This section provides some background material on the topic of dynamic spectrum management. For more detailed background material, interested readers are referred to Leaves et al. (2004), Akyildiz, Lee, Vuran, & Mohanty (2006), Zhao & Sadler (2007), and the references therein. A Venn diagram illustrating the similarity and differences between the algorithms discussed in the background material is shown in Figure 1.

Figure 1.

Venn diagram illustrating the similarity and differences between the algorithms discussed in the background material

Yu, Ginis, & Cioffi (2002) introduced Iterative Water Filling (IWF), one of the first distributed DSM algorithms. In IWF, each user selfishly performs their own power allocation without any regard for their effect on the other users until a point where no user benefits from changing its current power allocation is reached. While IWF gives significant performance improvements over SSM techniques, in many situations, it leads to sub-optimal performance.

Key Terms in this Chapter

Centralized Algorithms: Algorithms which make use of a central hub with full knowledge of the network to perform the power allocations.

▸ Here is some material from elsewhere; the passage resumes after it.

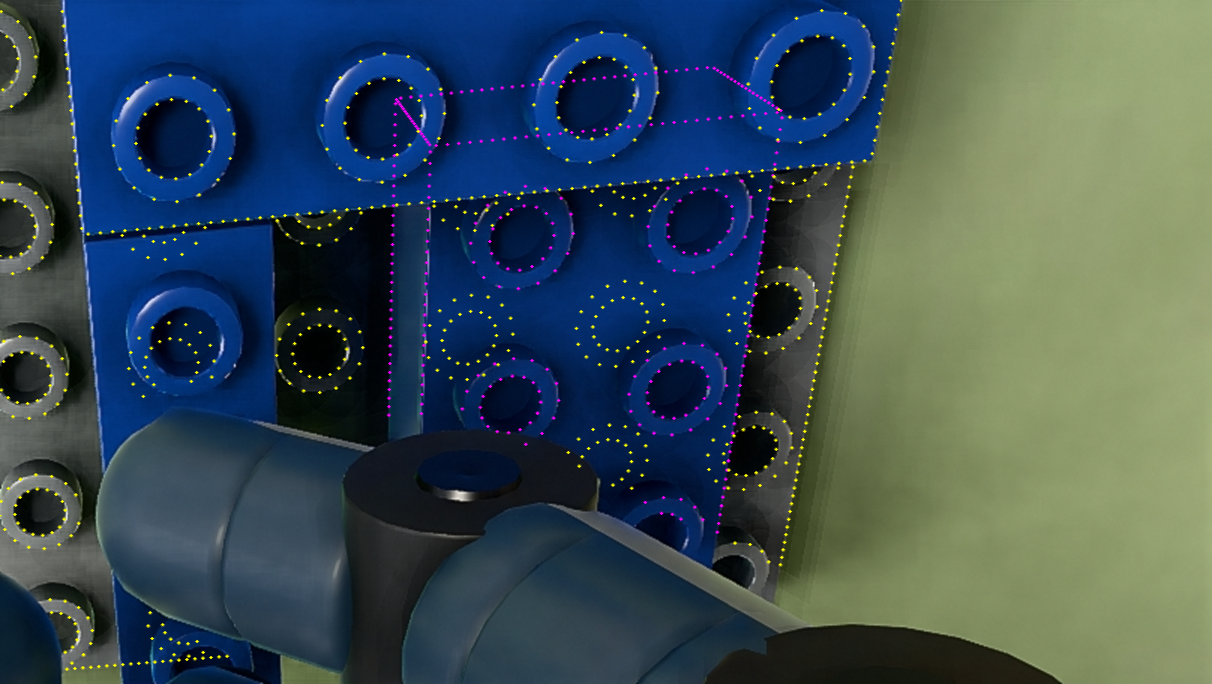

Sequential Convex Programming: Iterative algorithms which solve non-convex optimization problems by solving a sequence of convex sub-problems to find a locally optimal solution.

Semi-Centralized Algorithms: Algorithms which make use of both a central hub and distributed processing to perform the power allocations using a per-iteration message passing system.

Locally Optimality: Refers to an operating point which is the best within some neighbourhood (i.e., subset of the domain) with respect to some objective (e.g., maximum sum-rate, minimum transmit power).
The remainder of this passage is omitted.